“It was a horror for me to watch his decline, his hopeless battle in the stockade. Because we are so much alike, and because I felt..... I often felt that he made my mistakes for me. That I learned, and survived, only because of him. Many is the time that my own temper was about to explode, to my injury, and possible undoing.... But it was always James who struck the guard first, or raised his voice in anger at the outrage we all felt, but lacked the courage to act upon.

“It is a terrible thing to think that he died for that courage, and that because of my cowardice I live. Seeing the black end to which we must all come, still I shunned the fight. After the first year..... I only turned the other cheek, again and again. I told myself that I had to survive, just keep trying and hoping. But survival becomes a poor excuse, when pride is lost.

“It will be many years,” he concluded, “before I can look myself in the face when I think of James Talbert.”

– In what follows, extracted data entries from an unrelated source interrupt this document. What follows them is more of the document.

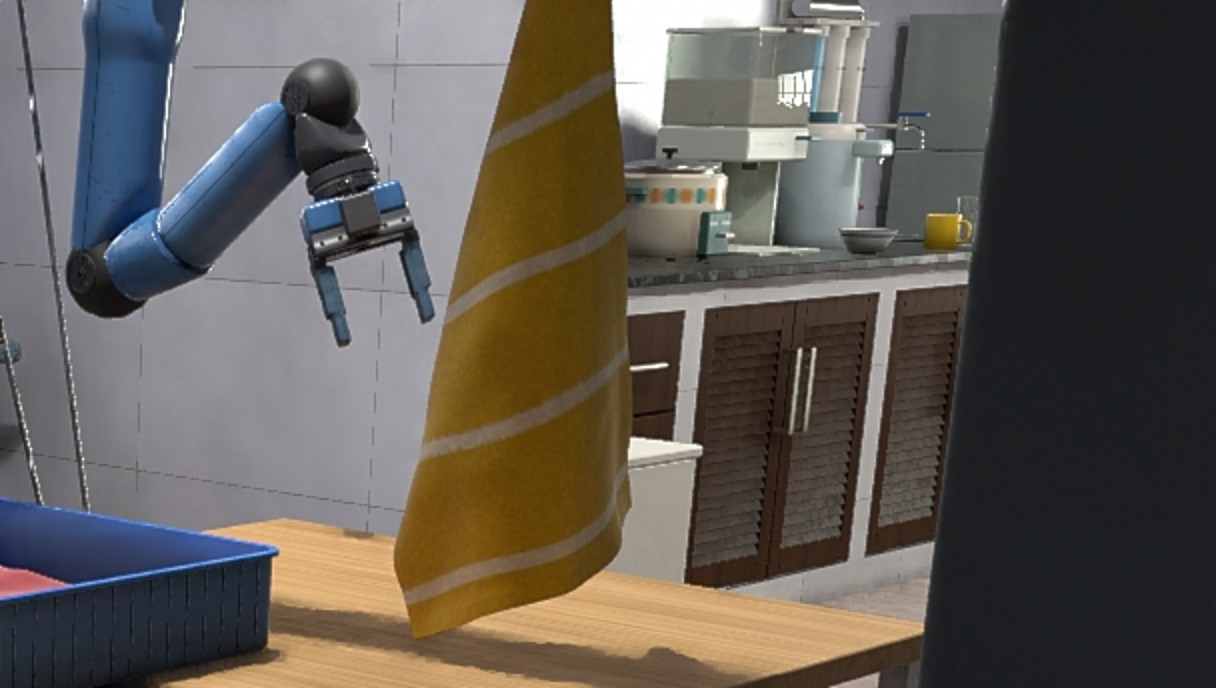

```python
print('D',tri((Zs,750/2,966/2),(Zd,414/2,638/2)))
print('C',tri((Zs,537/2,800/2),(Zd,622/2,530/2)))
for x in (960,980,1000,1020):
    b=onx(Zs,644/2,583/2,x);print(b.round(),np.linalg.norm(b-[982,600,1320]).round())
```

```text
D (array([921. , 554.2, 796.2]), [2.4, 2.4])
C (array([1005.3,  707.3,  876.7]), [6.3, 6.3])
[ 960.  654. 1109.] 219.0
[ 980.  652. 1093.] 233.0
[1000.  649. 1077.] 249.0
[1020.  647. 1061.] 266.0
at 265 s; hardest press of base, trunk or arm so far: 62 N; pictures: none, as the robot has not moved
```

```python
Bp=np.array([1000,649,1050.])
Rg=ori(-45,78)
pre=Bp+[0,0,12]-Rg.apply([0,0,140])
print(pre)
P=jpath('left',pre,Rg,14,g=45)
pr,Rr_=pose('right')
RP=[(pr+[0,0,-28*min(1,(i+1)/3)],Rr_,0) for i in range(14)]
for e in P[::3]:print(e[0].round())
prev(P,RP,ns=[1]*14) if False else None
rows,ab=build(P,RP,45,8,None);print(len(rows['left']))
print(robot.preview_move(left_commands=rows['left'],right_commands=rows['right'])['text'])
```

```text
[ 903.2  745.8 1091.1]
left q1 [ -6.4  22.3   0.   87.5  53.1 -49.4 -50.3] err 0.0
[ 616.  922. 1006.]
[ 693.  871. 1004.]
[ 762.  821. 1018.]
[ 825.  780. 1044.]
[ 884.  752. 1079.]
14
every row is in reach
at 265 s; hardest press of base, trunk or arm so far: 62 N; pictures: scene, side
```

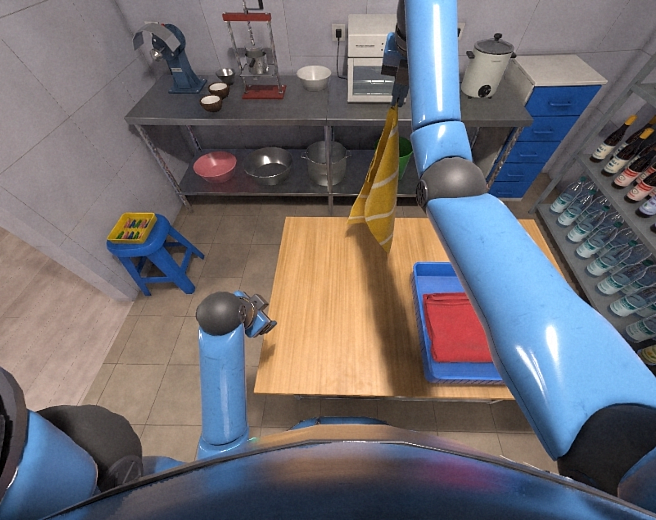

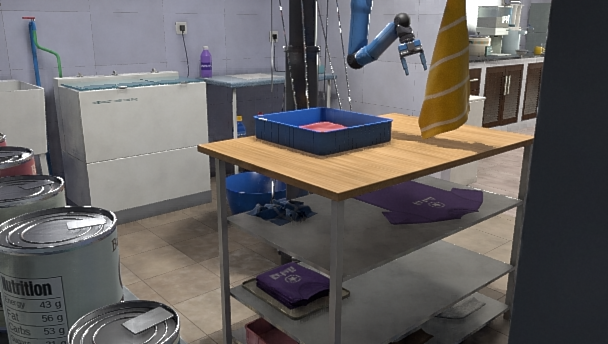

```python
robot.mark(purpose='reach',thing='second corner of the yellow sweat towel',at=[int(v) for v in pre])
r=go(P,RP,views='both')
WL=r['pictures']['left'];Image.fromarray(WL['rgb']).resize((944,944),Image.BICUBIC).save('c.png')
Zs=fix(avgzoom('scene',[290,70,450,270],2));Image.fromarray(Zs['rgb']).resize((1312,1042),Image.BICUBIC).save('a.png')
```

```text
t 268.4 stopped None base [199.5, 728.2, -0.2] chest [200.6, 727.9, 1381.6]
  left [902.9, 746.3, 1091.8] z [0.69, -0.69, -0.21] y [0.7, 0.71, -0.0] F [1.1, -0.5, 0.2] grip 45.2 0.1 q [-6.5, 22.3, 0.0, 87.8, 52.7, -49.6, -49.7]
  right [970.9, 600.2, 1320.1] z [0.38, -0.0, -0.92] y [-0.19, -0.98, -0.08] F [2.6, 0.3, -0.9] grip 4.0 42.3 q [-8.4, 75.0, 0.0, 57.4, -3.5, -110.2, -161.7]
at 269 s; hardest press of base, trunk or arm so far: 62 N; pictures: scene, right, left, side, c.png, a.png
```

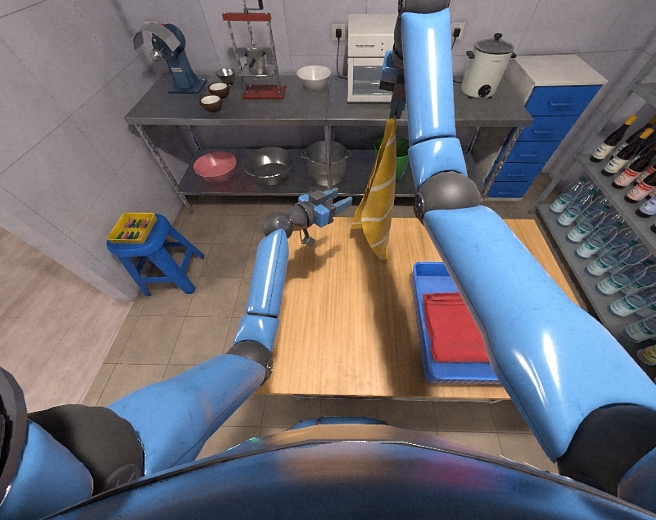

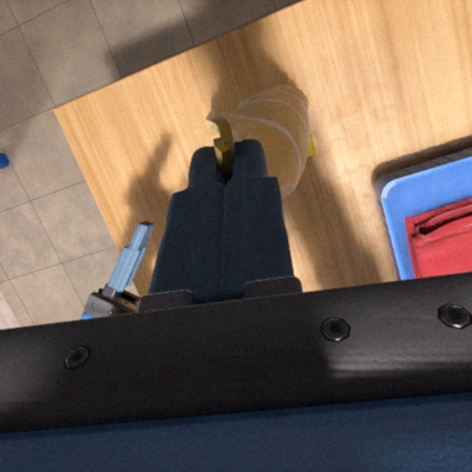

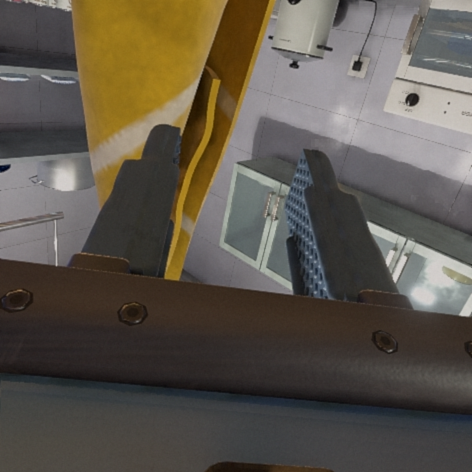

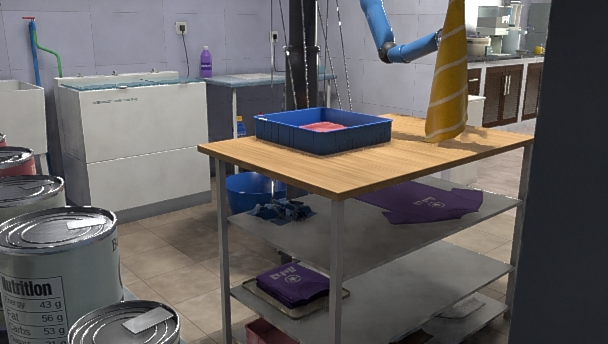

“Why?” she asked, in deepest earnest. “Because you desired life instead of death? Because you saw the futility of resistance, and chose not to follow him into the grave? For I tell you now, and from the bottom of my heart, that if you had not lived, and come back to me. . .my own sorry tale could not have gone much further.

“And what of your mother? Do you have any idea what her life has been like, without you? I will never understand. Why do men call it a virtue to die, to leave bereft the ones they love, and a weakness to return to them, and give meaning and substance to their lives?

“Perhaps that is unfair,” she continued. “I have seen in the years of your absence just how bitter, how unanswerable sorrow can be. And I know that nothing is ever that simple. I only want you to know that this pain, this scar, I understand as well as you. I have felt the same remorse, the same bludgeoning sense of guilt. Until tonight.

“Do you know what he said to me, as he lay dying in my arms? ‘You have given my death meaning.’ He performed that last act of heroism, Michael. He may have saved my life.” Her voice faltered. “And if what you say is true, then he also helped deliver my love from the depths of the darkness. And to me, his name shall always be thrice blessed.

“Hold me, Michael, please. Don’t ever let me go. Dear God!”

“My only love, I promise you that. With all my soul, I promise you that.”

They put aside all further talk until the morning, and made their bed together for the first time. Michael was too ill, and she herself too weary, to make love. And without any words this was understood between them. They found joy and solace instead in the slow, gentle caress many lovers never feel, because they do not first feel love. Their passion would come when the skies above them were less dark, and when the fruit was ripe on the tree. Not before.